NEW FAIRFIELD, Conn.
August 19th 2003
Theodore Rezvoy's dream of rowing 2,913 miles from
New York City to Brest, France ended earlier this month in a stormy sea
200 miles east of the United States after a surprise encounter with an
American warship.
Rezvoy left July 2 from the Manhattan Yacht Club. On July 10, The USS
Doyle, a 3,600-ton guided missile frigate, made contact with Rezvoy's
rowboat after the small craft had already capsized twice in a strong
storm.
Rezvoy was resting in his cabin with a painful liver problem, when the
fast-moving missile carrier launched a manned rubber dinghy to
investigate him, he said.
"One of the members of the crew entered my boat," Rezvoy wrote in a
report to the London-based Ocean Rowing Society. "The officer asked me
if I had any armor or explosives. I pointed him to the knife, which was
attached to the side of the boat, and to the flares. He took both."
Rezvoy was taken aboard the warship, searched and given medical
assistance.
Rezvoy said although he had been devastated by the loss of "my boat and
dreams," he was grateful to the ship and its crew.
The 35-year-old Ukrainian, visiting his brother, Peter, 36, and
sister-in-law, Olga, in New Fairfield, was committed to building the
boat and becoming the third sailor to row the Atlantic alone in both
directions.
Rezvoy had already made a 67-day east-west solo crossing in 2001, from
the Canary Islands off the coast of West Africa to Barbados in the West
Indies.
Rezvoy's $60,000 boat featured a global-positioning system and a water
purification system, solar panels to power them and storage space for
food supplies and bottled water.
The hull for the 24-foot boat was shipped to New Fairfield from England.

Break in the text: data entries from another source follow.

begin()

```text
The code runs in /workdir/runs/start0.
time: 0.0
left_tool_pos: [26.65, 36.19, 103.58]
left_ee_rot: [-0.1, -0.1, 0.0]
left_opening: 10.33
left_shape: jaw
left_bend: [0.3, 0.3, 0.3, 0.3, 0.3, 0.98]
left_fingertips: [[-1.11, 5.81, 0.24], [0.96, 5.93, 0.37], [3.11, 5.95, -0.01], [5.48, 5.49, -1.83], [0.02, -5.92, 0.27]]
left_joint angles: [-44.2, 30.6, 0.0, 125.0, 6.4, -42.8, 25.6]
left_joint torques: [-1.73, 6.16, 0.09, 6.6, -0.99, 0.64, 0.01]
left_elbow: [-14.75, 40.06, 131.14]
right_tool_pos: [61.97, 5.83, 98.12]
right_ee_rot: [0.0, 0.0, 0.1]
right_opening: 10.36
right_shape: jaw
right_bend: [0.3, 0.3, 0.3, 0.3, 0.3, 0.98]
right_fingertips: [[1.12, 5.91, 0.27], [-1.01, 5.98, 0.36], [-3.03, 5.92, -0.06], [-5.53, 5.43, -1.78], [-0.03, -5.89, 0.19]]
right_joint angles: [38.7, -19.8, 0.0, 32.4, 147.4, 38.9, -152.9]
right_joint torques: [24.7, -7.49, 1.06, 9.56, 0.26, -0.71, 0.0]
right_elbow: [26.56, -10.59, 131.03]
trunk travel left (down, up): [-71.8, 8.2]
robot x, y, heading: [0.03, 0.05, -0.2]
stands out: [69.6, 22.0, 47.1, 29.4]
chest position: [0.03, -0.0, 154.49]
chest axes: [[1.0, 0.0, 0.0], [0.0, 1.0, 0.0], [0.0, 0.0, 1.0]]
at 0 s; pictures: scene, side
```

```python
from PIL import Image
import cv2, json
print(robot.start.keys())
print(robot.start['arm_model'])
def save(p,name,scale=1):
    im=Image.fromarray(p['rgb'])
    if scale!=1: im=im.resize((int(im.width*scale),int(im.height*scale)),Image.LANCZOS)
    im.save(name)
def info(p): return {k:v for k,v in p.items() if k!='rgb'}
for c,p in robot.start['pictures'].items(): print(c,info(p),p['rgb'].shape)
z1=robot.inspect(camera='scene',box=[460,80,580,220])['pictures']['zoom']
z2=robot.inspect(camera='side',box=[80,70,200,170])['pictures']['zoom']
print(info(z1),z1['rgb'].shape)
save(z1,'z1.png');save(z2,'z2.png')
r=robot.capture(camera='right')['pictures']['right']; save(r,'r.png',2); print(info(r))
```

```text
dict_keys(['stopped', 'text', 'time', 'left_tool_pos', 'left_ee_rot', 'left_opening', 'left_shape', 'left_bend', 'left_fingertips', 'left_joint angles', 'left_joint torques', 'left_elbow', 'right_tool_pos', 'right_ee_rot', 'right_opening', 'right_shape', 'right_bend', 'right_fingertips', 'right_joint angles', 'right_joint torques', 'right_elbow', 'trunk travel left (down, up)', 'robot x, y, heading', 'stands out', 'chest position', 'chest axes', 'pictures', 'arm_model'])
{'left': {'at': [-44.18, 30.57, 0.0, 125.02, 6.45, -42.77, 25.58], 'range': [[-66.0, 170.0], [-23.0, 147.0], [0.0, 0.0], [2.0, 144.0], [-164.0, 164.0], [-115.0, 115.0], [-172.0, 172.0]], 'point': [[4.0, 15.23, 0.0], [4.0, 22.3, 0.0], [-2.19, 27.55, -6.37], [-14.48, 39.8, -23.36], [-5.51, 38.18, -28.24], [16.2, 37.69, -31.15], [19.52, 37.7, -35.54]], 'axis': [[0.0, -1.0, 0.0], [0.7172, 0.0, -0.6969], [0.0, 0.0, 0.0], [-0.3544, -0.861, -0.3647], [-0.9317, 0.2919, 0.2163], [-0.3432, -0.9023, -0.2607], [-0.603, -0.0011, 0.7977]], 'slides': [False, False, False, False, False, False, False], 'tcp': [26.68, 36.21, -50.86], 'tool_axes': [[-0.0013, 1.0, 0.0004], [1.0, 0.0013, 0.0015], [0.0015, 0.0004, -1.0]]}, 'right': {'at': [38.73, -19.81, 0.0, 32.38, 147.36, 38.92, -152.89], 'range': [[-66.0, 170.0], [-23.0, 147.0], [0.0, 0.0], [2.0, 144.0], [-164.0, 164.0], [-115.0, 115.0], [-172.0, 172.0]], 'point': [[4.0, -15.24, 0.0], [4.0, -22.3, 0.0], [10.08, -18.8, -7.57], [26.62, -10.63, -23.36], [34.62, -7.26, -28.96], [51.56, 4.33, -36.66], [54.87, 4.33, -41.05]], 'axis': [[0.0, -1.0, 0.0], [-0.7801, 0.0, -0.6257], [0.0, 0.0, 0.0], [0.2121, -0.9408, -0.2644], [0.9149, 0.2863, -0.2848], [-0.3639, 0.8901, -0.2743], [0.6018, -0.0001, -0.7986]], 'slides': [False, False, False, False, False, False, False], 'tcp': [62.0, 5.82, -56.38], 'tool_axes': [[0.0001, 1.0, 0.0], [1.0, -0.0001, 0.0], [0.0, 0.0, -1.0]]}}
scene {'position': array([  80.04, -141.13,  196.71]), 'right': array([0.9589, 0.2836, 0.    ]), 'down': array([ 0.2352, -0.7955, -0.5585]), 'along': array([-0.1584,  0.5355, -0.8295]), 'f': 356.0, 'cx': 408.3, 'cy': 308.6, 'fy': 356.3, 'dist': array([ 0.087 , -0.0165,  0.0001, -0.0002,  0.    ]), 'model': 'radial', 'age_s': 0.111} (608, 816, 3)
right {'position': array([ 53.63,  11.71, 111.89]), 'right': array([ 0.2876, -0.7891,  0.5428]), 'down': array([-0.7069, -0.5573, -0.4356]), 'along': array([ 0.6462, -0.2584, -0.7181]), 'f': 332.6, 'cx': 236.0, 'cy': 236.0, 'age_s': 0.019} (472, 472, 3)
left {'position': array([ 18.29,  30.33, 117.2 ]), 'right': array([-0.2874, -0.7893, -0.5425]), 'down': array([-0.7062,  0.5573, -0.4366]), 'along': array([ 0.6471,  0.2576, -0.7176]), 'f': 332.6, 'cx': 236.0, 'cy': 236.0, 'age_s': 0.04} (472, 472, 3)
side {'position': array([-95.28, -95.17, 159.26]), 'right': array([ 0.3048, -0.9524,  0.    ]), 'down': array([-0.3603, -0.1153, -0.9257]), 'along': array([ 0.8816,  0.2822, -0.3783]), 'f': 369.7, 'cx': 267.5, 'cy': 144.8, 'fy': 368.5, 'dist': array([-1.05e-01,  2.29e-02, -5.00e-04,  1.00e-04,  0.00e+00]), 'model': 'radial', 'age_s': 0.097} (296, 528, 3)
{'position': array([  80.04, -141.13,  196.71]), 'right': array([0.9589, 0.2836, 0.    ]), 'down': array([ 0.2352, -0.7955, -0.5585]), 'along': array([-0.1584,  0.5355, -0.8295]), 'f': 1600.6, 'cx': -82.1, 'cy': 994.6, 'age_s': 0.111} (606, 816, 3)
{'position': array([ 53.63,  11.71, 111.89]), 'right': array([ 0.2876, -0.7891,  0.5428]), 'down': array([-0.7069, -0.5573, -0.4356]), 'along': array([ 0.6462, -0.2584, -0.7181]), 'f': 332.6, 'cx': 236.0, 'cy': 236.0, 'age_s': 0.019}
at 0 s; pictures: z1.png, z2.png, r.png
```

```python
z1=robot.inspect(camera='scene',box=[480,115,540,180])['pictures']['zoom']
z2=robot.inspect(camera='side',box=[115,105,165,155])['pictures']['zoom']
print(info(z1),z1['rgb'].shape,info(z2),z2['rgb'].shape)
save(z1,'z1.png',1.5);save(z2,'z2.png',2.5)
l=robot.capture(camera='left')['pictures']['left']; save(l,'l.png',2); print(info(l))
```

Rezvoy finished building the craft in his relative's driveway.
"It is my intention to build a new boat and start again from New York on
June 6, 2004," Rezvoy said.
That date, he noted, would mark the 108th anniversary of the first of
only two double completed rows across the Atlantic to Europe by
Norwegians George Harbo and Gabriel Samuelson in 1896.